佐和山城太鼓丸口。かつての登城路はここから左、鳥居本の方です。現在の登山道はここから右側に下ります。太鼓丸方面は通行止め。

佐和山城太鼓丸口
佐和山城太鼓丸口

鎌刃城

この記事はこちらの鎌刃城の記事を転載・編集したものです。

続日本100名城にも選ばれている鎌刃城は、滋賀県米原市、中山道の宿場である番場宿を見下ろす位置にある戦国時代の城です。戦国時代初期には近江の京極氏と六角氏の争いの場となり、後には織田信長と、浅井長政のせめぎあいとなった城でした。

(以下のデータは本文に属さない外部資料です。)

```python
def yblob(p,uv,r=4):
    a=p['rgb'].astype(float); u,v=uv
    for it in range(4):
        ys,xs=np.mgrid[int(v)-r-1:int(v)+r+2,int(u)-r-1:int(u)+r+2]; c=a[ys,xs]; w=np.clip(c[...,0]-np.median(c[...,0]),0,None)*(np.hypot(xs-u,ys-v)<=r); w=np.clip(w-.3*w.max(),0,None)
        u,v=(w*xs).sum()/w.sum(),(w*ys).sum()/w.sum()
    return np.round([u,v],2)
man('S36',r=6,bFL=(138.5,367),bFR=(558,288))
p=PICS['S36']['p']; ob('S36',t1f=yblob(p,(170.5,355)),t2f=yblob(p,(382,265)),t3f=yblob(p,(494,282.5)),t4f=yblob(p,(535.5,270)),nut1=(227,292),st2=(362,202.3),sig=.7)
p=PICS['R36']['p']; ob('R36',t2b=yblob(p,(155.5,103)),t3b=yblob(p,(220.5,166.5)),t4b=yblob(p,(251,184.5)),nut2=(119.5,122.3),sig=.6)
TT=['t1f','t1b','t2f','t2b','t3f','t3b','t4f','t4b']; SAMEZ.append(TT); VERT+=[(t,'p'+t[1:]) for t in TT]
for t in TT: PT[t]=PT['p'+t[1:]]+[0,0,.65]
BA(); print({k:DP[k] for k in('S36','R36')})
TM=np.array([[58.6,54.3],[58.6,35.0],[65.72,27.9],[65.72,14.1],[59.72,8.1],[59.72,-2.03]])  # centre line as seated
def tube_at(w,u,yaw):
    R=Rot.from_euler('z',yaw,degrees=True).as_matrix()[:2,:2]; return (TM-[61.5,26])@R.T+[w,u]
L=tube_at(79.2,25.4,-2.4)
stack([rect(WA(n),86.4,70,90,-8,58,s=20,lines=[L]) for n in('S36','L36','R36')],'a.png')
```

織田と浅井が争っていたころ、城主の堀秀村は、当初浅井氏の家臣でしたが、後に織田方に寝返りました。1573年に浅井氏が滅亡、堀秀村も翌1574年に改易となったため、鎌刃城は廃城となったようです。

鎌刃城案内図
鎌刃城案内図
鎌刃城大堀切
鎌刃城大堀切

鎌刃城の南側斜面には大石垣が残っています。

鎌刃城の大石垣
鎌刃城の大石垣

大堀切から一段上がると、曲輪が出てきます。この辺りには北大櫓があったとか。鎌刃城は主郭を中心にY字型の構造をしていますが、ここは北の曲輪に当たります。

鎌刃城の復元図
鎌刃城の復元図

北の曲輪の虎口がきれいに残っていますが、これは発掘されたものだとか。

鎌刃城北の曲輪の虎口
鎌刃城北の曲輪の虎口

曲輪をいくつも越えていくと、鎌刃城の主郭に出ます。主郭はかなりの広さがあります。

鎌刃城主郭
鎌刃城主郭

主郭の虎口もよく残っています。

鎌刃城主郭の虎口
鎌刃城主郭の虎口

主郭から南に向かうと、次第に痩せ尾根になり、こちらには曲輪は見られず、堀切が連続します。

鎌刃城南側の堀切
鎌刃城南側の堀切

鎌刃城の御城印

鎌刃城は続日本100名城に選ばれており、御城印を集めている人もいると思います。鎌刃城の御城印は、番場宿内にある蓮華寺の受付でいただくことができます。

鎌刃城 を訪ねるハイキングコース

中山道番場宿 鎌刃城から、竜宮山、八葉山、西坂山、地蔵峠(ハイキング・コース)をお勧めします。中山道の番場宿の東の山上に位置する鎌刃城跡から、尾根道をたどって竜宮山、八葉山、西坂山を経て、松尾寺山に近い地蔵峠まで縦走します。地蔵峠からは松尾寺の西坂参道を下り、再び中山道に出てJR醒ヶ井駅まで歩きます。